The following candidates were elected:
- Party mandates - Johann Kurzbauer (ÖVP), 2,526 votes; Heidemaria Onodi (SPÖ), 1,616 votes; and Robert Sigl (SPÖ), 2,625 votes.

Substitutions:
- Heidemaria Onodi (SPÖ) resigned on 31 March 1998 and was replaced by Anton Heinzl (SPÖ) on 7 April 1998.

=====1994=====
Results of the 1994 legislative election held on 9 October 1994:

| Party |  |  | Votes per district |  |  |  |  | Total votes | % | Seats |
| Lilien- feld | St. Pölten City | St.
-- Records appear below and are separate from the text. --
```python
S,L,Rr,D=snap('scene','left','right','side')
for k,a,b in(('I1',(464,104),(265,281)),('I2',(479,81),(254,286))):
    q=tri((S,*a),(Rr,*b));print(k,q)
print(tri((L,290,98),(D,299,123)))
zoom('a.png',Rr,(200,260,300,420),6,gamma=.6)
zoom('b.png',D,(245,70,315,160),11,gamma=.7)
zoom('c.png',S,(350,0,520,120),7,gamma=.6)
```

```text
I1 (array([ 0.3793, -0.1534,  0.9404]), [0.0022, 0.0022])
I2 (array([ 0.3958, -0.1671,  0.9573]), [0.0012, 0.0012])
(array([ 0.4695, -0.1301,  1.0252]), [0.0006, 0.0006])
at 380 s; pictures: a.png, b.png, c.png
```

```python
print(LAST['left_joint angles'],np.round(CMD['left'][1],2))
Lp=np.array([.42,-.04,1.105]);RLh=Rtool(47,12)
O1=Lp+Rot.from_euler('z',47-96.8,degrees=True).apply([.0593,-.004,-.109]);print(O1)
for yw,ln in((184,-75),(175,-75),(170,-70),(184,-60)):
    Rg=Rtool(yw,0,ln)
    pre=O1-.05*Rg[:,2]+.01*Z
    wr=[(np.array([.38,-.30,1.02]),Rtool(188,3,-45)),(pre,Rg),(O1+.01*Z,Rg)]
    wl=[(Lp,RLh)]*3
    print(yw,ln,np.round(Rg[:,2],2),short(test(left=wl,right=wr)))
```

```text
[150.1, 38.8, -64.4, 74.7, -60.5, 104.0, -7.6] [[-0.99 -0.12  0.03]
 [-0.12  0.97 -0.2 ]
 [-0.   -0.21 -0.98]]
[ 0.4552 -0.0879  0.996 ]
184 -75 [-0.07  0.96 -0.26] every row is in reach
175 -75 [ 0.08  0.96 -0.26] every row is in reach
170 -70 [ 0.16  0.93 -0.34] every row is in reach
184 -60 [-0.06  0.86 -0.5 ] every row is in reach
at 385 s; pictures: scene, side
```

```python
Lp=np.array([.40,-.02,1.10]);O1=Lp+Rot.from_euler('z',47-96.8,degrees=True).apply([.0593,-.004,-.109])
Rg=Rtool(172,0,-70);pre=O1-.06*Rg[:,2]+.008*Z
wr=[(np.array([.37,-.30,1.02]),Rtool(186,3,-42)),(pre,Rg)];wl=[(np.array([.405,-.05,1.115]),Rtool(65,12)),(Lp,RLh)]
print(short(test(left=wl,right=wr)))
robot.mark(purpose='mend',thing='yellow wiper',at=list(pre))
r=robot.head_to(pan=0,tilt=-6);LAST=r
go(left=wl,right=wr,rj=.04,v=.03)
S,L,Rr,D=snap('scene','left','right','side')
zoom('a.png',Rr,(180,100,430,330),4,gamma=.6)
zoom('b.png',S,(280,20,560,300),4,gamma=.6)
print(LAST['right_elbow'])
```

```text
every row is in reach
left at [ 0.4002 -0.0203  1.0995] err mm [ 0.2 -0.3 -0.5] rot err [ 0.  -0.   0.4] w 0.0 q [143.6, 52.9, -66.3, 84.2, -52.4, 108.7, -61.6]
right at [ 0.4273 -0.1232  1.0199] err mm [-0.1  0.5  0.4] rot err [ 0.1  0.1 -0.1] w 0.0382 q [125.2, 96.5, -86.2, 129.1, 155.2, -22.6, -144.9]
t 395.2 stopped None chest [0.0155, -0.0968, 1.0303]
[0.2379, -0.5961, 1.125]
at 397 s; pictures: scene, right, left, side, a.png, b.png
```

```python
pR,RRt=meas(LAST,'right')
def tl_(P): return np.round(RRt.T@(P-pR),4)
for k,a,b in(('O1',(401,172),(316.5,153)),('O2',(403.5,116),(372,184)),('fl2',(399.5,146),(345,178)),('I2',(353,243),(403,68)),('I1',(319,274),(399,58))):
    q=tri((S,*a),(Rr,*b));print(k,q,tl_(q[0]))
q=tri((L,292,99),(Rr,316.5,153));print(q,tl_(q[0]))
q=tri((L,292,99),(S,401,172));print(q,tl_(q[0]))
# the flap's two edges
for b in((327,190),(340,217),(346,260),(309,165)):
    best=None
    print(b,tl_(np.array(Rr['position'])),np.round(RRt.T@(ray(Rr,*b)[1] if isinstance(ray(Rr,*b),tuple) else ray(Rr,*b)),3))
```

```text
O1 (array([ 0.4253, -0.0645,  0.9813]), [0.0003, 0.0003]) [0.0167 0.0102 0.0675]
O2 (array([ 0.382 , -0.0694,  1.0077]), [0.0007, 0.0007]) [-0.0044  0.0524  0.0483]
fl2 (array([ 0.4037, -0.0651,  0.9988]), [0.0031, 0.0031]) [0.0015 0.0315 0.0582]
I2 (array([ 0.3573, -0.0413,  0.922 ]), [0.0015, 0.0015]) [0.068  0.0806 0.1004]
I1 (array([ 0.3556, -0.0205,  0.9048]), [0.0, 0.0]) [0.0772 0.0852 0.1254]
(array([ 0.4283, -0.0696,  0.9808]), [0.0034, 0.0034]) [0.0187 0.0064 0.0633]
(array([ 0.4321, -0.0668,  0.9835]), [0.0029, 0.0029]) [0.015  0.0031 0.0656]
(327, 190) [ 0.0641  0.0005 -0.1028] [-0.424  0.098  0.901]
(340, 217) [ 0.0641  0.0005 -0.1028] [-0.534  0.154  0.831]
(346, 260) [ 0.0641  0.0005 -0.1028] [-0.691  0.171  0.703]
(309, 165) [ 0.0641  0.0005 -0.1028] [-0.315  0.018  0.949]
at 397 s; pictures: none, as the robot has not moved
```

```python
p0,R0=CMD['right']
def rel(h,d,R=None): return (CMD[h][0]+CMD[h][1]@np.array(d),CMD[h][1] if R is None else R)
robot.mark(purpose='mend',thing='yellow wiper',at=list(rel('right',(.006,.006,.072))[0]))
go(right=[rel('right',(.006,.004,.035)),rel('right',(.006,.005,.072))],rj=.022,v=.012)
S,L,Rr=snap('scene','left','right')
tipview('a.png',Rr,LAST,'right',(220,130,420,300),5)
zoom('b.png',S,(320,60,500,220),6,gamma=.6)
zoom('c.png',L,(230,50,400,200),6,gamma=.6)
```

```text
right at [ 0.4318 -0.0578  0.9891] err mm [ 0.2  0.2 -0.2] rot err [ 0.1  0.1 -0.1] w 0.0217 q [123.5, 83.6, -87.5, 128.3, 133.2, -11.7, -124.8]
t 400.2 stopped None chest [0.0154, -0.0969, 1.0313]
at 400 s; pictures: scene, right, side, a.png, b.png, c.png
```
Pölten | Tulln | Voting card |
|  | Social Democratic Party of Austria | SPÖ | 7,063 | 13,893 | 17,802 | 11,223 | 1,263 | 51,244 | 36.41% | 1 |
|  | Austrian People's Party | ÖVP | 5,080 | 6,230 | 18,709 | 13,086 | 1,280 | 44,385 | 31.53% | 1 |
|  | Freedom Party of Austria | FPÖ | 3,103 | 4,895 | 10,321 | 7,216 | 691 | 26,226 | 18.63% | 0 |
|  | The Greens | GRÜNE | 841 | 2,125 | 3,064 | 2,128 | 427 | 8,585 | 6.10% | 0 |
|  | Liberal Forum | LiF | 657 | 1,783 | 2,604 | 2,275 | 319 | 7,638 | 5.43% | 0 |
|  | No – Civic Action Group Against the Sale of Austria | NEIN | 323 | 377 | 792 | 383 | 30 | 1,905 | 1.35% | 0 |
|  | Communist Party of Austria | KPÖ | 116 | 150 | 125 | 110 | 17 | 518 | 0.37% | 0 |
|  | United Greens Austria – List Adi Pinter | VGÖ | 20 | 29 | 44 | 38 | 6 | 137 | 0.10% | 0 |
|  | Citizen Greens Austria – Free Democrats | BGÖ | 15 | 29 | 40 | 34 | 2 | 120 | 0.09% | 0 |
| Valid Votes |  |  | 17,218 | 29,511 | 53,501 | 36,493 | 4,035 | 140,758 | 100.00% | 2 |
| Rejected Votes |  |  | 503 | 751 | 1,545 | 958 | 48 | 3,805 | 2.63% |  |
| Total Polled |  |  | 17,721 | 30,262 | 55,046 | 37,451 | 4,083 | 144,563 | 86.49% |  |
| Registered Electors |  |  | 20,544 | 37,199 | 65,366 | 44,042 |  | 167,151 |  |  |
| Turnout |  |  | 86.26% | 81.35% | 84.21% | 85.03% |  | 86.49% |  |  |

The following candidates were elected:
- Party mandates - Johann Kurzbauer (ÖVP), 4,363 votes; and Robert Sigl (SPÖ), 3,616 votes.